Defence Counsel submitted that since no motive was shown by the state, accused’s accident version must be accepted. However, accused’s accident version cannot succeed only on the basis of lack of motive, for even if it remains unknown it does not necessarily follow that there was no motive. This court is allowed, whether the motive is known or not, to assess the facts relating to the scene of crime, the accused’s version and the accused’s conduct following the incident in order to find, if indeed deceased died in an accident or if she was murdered in cold blood, for whatever reason. In fact it is not a requirement in our law that a court finding that the accused acted intentionally must first establish the motive. The motive is inconsequential for as long as the facts on the evidence of the scene of crime, the injuries sustained by the deceased, as detailed in the post mortem report, the weapon used, the anatomy of the body where the blow landed, the court is at large to make a finding using that information on the mental status of the accused person. Striking a 5 year old with an axe in the size of Exhibit 4 in the neck as if one is slaughtering an animal, and thrusting it deep into the throat so much so that it almost hacked the head off as per the injuries described by Doctor S Pesanai, certainly cannot lead this court to come to any other conclusion other than that accused was aiming at deceased’s death. For what else could have befallen the deceased when she was struck in the manner as proven using the axe that was tendered in this court? Only death could result Whether accused’s intention is known or not is not a matter for consideration when establishing whether he acted intentionally or not.

I have already found that there was no accident, it follows that it is our view that accused acted wrongfully and unlawfully on the date in question.

What Then Is Accused Guilty Of?

I have already found that accused deliberately struck deceased on the neck with severe force as described by the Doctor and the nature of the injuries showed that the axe cut through the child’s throat until it cut the spinal cord and the bones. The Doctor also asserted that deceased must have lay on a hard surface. A thrust of an axe in the manner I have just alluded to could not have been for any other reason except to kill the deceased. Accused must have aimed at deceased’s death and nothing else.

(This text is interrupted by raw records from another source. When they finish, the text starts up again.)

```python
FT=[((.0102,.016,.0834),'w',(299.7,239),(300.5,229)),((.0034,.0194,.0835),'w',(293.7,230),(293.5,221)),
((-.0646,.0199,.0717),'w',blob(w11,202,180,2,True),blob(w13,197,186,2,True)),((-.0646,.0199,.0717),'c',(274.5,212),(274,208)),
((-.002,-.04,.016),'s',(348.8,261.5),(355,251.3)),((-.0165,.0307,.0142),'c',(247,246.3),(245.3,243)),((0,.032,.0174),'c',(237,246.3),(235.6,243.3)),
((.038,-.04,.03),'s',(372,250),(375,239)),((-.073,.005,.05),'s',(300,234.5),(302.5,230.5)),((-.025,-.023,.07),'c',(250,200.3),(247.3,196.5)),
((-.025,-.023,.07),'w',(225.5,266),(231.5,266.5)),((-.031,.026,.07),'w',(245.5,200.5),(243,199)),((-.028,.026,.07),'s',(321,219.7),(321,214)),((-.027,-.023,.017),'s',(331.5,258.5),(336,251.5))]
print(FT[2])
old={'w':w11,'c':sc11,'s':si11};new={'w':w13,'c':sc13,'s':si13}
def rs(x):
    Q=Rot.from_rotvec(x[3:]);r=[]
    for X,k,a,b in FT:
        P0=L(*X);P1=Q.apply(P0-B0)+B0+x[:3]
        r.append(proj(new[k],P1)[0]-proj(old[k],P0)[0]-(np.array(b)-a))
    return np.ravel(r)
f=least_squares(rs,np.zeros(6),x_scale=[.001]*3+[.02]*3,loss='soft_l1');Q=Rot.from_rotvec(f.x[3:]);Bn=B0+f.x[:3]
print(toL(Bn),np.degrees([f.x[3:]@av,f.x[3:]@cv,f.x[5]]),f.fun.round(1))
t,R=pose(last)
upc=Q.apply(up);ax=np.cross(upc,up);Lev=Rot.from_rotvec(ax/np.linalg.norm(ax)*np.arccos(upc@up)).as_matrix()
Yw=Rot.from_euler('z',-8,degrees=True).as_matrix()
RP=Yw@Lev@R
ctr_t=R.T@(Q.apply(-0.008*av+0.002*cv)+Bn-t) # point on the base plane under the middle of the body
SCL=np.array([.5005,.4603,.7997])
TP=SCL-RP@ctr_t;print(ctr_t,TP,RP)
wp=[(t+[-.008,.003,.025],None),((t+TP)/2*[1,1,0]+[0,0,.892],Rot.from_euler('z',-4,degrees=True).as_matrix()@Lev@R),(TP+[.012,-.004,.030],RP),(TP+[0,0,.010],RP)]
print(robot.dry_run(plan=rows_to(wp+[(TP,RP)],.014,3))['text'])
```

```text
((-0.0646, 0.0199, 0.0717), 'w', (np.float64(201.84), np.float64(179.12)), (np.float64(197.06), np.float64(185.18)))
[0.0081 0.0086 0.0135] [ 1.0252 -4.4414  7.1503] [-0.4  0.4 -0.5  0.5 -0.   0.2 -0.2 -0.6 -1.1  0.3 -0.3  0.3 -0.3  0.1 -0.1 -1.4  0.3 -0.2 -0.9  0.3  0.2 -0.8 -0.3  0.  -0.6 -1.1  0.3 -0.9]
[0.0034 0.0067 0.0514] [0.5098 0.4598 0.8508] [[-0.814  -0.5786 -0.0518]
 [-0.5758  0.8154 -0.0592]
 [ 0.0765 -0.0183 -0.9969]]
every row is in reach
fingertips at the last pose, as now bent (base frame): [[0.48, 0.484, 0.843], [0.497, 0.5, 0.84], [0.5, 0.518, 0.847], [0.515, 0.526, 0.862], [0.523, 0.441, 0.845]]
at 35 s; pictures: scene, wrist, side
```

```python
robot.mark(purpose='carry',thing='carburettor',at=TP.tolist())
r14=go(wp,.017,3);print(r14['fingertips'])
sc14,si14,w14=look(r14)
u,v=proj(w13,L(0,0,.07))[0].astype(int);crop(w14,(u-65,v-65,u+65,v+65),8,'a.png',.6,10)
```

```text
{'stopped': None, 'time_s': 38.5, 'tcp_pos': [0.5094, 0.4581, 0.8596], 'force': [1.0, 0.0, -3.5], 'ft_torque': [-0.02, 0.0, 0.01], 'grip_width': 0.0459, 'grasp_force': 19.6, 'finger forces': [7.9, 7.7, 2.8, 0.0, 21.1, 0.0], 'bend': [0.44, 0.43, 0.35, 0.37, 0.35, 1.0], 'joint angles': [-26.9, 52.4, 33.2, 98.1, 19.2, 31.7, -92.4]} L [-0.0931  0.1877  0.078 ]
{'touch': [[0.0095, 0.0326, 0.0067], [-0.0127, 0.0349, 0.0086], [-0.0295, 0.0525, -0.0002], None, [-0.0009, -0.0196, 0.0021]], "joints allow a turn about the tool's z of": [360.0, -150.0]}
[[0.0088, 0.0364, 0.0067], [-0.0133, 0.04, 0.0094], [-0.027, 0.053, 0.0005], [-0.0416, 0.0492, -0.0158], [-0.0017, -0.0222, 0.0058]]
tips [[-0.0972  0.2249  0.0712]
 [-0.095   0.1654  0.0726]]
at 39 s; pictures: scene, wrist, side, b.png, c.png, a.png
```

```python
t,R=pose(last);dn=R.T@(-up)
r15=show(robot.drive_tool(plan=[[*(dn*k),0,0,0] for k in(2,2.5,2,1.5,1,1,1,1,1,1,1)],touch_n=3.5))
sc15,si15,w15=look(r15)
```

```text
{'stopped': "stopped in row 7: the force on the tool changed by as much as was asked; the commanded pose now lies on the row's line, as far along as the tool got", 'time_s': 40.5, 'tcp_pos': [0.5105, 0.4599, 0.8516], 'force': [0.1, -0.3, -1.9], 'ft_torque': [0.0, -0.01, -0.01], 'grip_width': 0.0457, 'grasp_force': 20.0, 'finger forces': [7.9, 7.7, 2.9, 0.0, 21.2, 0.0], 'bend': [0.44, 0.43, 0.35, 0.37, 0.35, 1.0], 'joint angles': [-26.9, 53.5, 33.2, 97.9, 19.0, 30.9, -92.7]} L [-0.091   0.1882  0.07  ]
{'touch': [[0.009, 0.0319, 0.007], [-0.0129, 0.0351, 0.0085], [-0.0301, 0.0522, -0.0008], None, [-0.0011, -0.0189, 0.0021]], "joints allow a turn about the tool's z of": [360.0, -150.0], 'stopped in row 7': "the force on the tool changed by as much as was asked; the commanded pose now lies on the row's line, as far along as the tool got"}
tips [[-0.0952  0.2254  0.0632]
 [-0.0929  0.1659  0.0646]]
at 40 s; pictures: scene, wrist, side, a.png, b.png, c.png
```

It is for these reasons that accused is found guilty of murder with actual intent

Sentence

Accused is convicted of murder, he is a youthful first offender. He killed his own niece for unknown reasons like an animal. He put his family through the agony and anxiety of not knowing what had happened to the deceased while he went gold panning. He committed the crime in aggravating circumstances in that he killed a minor. The accused’s conduct is abominable and an affront to the rights of innocent young children who must be protected and nurtured by their custodians rather than killed in brutality. The accused has his age to thank for the non imposition of the death sentence. He was still 21, the age that the court gives as a cut off for the death sentence. Even if he was beyond the age of 21, he stands to benefit from his youthful age as there is a fineline in maturity between a 20 year old and a 21 year old. One could easily classify the accused and those immediately below his age to belong to the same immature age- group.





It is for these reasons that the accused person will be sentenced to 25 years imprisonment.